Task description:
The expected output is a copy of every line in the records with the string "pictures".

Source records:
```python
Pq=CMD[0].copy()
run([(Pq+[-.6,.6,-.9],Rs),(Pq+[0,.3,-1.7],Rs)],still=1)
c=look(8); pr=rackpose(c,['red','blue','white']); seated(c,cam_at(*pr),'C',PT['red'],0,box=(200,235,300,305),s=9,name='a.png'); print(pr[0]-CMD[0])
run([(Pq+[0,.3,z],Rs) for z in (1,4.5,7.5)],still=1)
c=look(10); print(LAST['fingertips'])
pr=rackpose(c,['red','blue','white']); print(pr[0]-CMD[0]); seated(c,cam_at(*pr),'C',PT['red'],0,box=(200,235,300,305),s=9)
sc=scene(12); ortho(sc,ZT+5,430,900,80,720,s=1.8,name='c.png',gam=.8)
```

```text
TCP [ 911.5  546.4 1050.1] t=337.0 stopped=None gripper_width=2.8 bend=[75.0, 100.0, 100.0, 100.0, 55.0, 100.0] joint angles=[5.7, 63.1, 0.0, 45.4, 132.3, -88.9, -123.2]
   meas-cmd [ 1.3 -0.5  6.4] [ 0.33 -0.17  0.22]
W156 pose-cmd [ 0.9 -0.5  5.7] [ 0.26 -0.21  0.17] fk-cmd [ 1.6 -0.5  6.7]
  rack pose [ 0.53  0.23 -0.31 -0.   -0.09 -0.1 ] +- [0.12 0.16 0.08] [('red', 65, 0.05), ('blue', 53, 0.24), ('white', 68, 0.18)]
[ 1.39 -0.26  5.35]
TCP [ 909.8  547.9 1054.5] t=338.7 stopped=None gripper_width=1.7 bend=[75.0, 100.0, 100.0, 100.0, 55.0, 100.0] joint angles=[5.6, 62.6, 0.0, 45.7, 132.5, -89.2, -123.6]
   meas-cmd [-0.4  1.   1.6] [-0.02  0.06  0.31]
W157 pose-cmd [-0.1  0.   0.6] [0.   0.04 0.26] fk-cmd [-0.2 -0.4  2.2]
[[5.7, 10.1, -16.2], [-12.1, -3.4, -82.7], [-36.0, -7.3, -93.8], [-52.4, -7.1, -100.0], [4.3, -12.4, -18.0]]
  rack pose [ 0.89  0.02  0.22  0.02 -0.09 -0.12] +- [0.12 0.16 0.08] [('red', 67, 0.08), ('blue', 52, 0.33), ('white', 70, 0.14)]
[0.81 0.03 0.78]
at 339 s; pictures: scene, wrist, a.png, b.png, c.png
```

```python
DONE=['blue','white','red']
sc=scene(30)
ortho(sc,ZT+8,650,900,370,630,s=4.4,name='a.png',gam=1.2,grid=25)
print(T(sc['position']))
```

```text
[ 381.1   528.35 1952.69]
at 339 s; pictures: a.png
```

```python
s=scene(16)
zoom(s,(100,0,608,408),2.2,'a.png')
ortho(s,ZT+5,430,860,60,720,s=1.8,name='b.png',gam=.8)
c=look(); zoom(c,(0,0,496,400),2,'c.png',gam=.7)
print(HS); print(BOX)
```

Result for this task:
at 339 s; pictures: scene, wrist, a.png, b.png, c.png
at 339 s; pictures: a.png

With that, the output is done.